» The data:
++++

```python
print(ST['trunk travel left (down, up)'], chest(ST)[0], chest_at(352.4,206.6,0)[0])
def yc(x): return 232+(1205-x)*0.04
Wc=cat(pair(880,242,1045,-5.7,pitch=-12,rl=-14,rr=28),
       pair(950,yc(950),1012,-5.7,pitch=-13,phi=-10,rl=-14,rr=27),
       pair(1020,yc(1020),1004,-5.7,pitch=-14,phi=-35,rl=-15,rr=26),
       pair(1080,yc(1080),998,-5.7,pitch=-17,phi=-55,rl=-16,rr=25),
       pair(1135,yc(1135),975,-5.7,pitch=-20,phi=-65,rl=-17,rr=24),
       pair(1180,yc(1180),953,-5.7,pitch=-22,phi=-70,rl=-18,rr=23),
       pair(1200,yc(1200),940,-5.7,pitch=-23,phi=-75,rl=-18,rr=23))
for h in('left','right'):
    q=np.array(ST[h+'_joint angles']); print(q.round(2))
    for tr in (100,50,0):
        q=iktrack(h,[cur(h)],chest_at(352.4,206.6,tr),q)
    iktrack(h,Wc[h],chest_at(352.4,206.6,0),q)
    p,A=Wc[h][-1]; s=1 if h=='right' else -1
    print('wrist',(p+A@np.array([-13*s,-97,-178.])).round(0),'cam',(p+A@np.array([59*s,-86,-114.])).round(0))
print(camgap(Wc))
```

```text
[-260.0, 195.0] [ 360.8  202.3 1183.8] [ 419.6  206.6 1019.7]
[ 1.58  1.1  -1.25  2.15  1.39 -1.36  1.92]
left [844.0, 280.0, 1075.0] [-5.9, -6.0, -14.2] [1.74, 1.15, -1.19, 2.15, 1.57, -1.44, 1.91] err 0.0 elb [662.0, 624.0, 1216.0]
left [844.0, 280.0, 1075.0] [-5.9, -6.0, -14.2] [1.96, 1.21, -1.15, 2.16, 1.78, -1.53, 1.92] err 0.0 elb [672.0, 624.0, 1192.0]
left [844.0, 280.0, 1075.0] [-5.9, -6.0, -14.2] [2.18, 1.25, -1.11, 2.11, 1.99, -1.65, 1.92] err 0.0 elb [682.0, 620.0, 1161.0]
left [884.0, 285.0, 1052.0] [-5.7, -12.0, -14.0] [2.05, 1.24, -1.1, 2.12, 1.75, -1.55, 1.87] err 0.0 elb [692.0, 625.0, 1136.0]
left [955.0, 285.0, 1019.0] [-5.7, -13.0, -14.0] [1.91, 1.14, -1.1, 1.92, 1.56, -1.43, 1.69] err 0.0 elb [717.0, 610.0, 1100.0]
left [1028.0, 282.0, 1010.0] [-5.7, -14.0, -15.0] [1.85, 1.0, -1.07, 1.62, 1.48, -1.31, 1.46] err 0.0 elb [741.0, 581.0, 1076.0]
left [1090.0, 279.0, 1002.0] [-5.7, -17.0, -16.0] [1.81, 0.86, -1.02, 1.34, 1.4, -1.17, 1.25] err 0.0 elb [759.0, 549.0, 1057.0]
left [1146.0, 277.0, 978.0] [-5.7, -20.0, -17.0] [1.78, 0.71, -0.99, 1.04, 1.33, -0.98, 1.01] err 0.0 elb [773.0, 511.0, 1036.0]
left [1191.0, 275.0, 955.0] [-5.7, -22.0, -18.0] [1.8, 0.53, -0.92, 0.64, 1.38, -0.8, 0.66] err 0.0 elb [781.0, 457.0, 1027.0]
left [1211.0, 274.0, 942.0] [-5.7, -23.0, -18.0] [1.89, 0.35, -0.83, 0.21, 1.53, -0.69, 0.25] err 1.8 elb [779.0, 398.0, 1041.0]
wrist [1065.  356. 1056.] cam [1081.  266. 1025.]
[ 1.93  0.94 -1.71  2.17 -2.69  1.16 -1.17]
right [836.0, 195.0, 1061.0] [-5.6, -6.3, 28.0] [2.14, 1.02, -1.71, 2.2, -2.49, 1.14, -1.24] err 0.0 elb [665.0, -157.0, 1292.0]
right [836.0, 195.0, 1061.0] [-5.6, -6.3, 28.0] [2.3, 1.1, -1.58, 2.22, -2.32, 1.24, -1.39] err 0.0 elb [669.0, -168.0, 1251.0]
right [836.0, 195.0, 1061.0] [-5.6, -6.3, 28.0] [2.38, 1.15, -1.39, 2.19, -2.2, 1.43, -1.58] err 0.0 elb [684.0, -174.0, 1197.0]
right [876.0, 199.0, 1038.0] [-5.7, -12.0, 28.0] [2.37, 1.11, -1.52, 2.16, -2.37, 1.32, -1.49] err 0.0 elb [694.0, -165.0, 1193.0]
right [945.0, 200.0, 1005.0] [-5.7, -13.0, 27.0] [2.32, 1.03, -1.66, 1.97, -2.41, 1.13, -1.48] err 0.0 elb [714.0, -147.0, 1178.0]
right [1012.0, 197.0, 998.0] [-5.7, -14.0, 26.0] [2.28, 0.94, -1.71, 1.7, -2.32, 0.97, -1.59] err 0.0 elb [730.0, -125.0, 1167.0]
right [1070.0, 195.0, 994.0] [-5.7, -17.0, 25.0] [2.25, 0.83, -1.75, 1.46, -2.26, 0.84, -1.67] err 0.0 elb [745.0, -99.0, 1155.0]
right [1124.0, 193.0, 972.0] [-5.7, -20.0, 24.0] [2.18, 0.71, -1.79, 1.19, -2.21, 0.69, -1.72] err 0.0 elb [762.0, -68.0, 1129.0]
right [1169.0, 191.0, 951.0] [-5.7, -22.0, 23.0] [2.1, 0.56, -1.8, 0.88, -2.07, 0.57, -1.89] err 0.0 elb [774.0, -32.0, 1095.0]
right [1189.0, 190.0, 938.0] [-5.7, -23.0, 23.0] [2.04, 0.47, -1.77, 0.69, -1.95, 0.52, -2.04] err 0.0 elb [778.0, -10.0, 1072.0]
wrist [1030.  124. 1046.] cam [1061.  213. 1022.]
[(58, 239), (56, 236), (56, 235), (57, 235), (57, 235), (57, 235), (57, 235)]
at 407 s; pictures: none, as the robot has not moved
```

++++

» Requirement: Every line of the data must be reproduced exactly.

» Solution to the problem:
```python
print(ST['trunk travel left (down, up)'], chest(ST)[0], chest_at(352.4,206.6,0)[0])
def yc(x): return 232+(1205-x)*0.04
Wc=cat(pair(880,242,1045,-5.7,pitch=-12,rl=-14,rr=28),
       pair(950,yc(950),1012,-5.7,pitch=-13,phi=-10,rl=-14,rr=27),
       pair(1020,yc(1020),1004,-5.7,pitch=-14,phi=-35,rl=-15,rr=26),
       pair(1080,yc(1080),998,-5.7,pitch=-17,phi=-55,rl=-16,rr=25),
       pair(1135,yc(1135),975,-5.7,pitch=-20,phi=-65,rl=-17,rr=24),
       pair(1180,yc(1180),953,-5.7,pitch=-22,phi=-70,rl=-18,rr=23),
       pair(1200,yc(1200),940,-5.7,pitch=-23,phi=-75,rl=-18,rr=23))
for h in('left','right'):
    q=np.array(ST[h+'_joint angles']); print(q.round(2))
    for tr in (100,50,0):
        q=iktrack(h,[cur(h)],chest_at(352.4,206.6,tr),q)
    iktrack(h,Wc[h],chest_at(352.4,206.6,0),q)
    p,A=Wc[h][-1]; s=1 if h=='right' else -1
    print('wrist',(p+A@np.array([-13*s,-97,-178.])).round(0),'cam',(p+A@np.array([59*s,-86,-114.])).round(0))
print(camgap(Wc))
```

```text
[-260.0, 195.0] [ 360.8  202.3 1183.8] [ 419.6  206.6 1019.7]
[ 1.58  1.1  -1.25  2.15  1.39 -1.36  1.92]
left [844.0, 280.0, 1075.0] [-5.9, -6.0, -14.2] [1.74, 1.15, -1.19, 2.15, 1.57, -1.44, 1.91] err 0.0 elb [662.0, 624.0, 1216.0]
left [844.0, 280.0, 1075.0] [-5.9, -6.0, -14.2] [1.96, 1.21, -1.15, 2.16, 1.78, -1.53, 1.92] err 0.0 elb [672.0, 624.0, 1192.0]
left [844.0, 280.0, 1075.0] [-5.9, -6.0, -14.2] [2.18, 1.25, -1.11, 2.11, 1.99, -1.65, 1.92] err 0.0 elb [682.0, 620.0, 1161.0]
left [884.0, 285.0, 1052.0] [-5.7, -12.0, -14.0] [2.05, 1.24, -1.1, 2.12, 1.75, -1.55, 1.87] err 0.0 elb [692.0, 625.0, 1136.0]
left [955.0, 285.0, 1019.0] [-5.7, -13.0, -14.0] [1.91, 1.14, -1.1, 1.92, 1.56, -1.43, 1.69] err 0.0 elb [717.0, 610.0, 1100.0]
left [1028.0, 282.0, 1010.0] [-5.7, -14.0, -15.0] [1.85, 1.0, -1.07, 1.62, 1.48, -1.31, 1.46] err 0.0 elb [741.0, 581.0, 1076.0]
left [1090.0, 279.0, 1002.0] [-5.7, -17.0, -16.0] [1.81, 0.86, -1.02, 1.34, 1.4, -1.17, 1.25] err 0.0 elb [759.0, 549.0, 1057.0]
left [1146.0, 277.0, 978.0] [-5.7, -20.0, -17.0] [1.78, 0.71, -0.99, 1.04, 1.33, -0.98, 1.01] err 0.0 elb [773.0, 511.0, 1036.0]
left [1191.0, 275.0, 955.0] [-5.7, -22.0, -18.0] [1.8, 0.53, -0.92, 0.64, 1.38, -0.8, 0.66] err 0.0 elb [781.0, 457.0, 1027.0]
left [1211.0, 274.0, 942.0] [-5.7, -23.0, -18.0] [1.89, 0.35, -0.83, 0.21, 1.53, -0.69, 0.25] err 1.8 elb [779.0, 398.0, 1041.0]
wrist [1065.  356. 1056.] cam [1081.  266. 1025.]
[ 1.93  0.94 -1.71  2.17 -2.69  1.16 -1.17]
right [836.0, 195.0, 1061.0] [-5.6, -6.3, 28.0] [2.14, 1.02, -1.71, 2.2, -2.49, 1.14, -1.24] err 0.0 elb [665.0, -157.0, 1292.0]
right [836.0, 195.0, 1061.0] [-5.6, -6.3, 28.0] [2.3, 1.1, -1.58, 2.22, -2.32, 1.24, -1.39] err 0.0 elb [669.0, -168.0, 1251.0]
right [836.0, 195.0, 1061.0] [-5.6, -6.3, 28.0] [2.38, 1.15, -1.39, 2.19, -2.2, 1.43, -1.58] err 0.0 elb [684.0, -174.0, 1197.0]
right [876.0, 199.0, 1038.0] [-5.7, -12.0, 28.0] [2.37, 1.11, -1.52, 2.16, -2.37, 1.32, -1.49] err 0.0 elb [694.0, -165.0, 1193.0]
right [945.0, 200.0, 1005.0] [-5.7, -13.0, 27.0] [2.32, 1.03, -1.66, 1.97, -2.41, 1.13, -1.48] err 0.0 elb [714.0, -147.0, 1178.0]
right [1012.0, 197.0, 998.0] [-5.7, -14.0, 26.0] [2.28, 0.94, -1.71, 1.7, -2.32, 0.97, -1.59] err 0.0 elb [730.0, -125.0, 1167.0]
right [1070.0, 195.0, 994.0] [-5.7, -17.0, 25.0] [2.25, 0.83, -1.75, 1.46, -2.26, 0.84, -1.67] err 0.0 elb [745.0, -99.0, 1155.0]
right [1124.0, 193.0, 972.0] [-5.7, -20.0, 24.0] [2.18, 0.71, -1.79, 1.19, -2.21, 0.69, -1.72] err 0.0 elb [762.0, -68.0, 1129.0]
right [1169.0, 191.0, 951.0] [-5.7, -22.0, 23.0] [2.1, 0.56, -1.8, 0.88, -2.07, 0.57, -1.89] err 0.0 elb [774.0, -32.0, 1095.0]
right [1189.0, 190.0, 938.0] [-5.7, -23.0, 23.0] [2.04, 0.47, -1.77, 0.69, -1.95, 0.52, -2.04] err 0.0 elb [778.0, -10.0, 1072.0]
wrist [1030.  124. 1046.] cam [1061.  213. 1022.]
[(58, 239), (56, 236), (56, 235), (57, 235), (57, 235), (57, 235), (57, 235)]
at 407 s; pictures: none, as the robot has not moved
```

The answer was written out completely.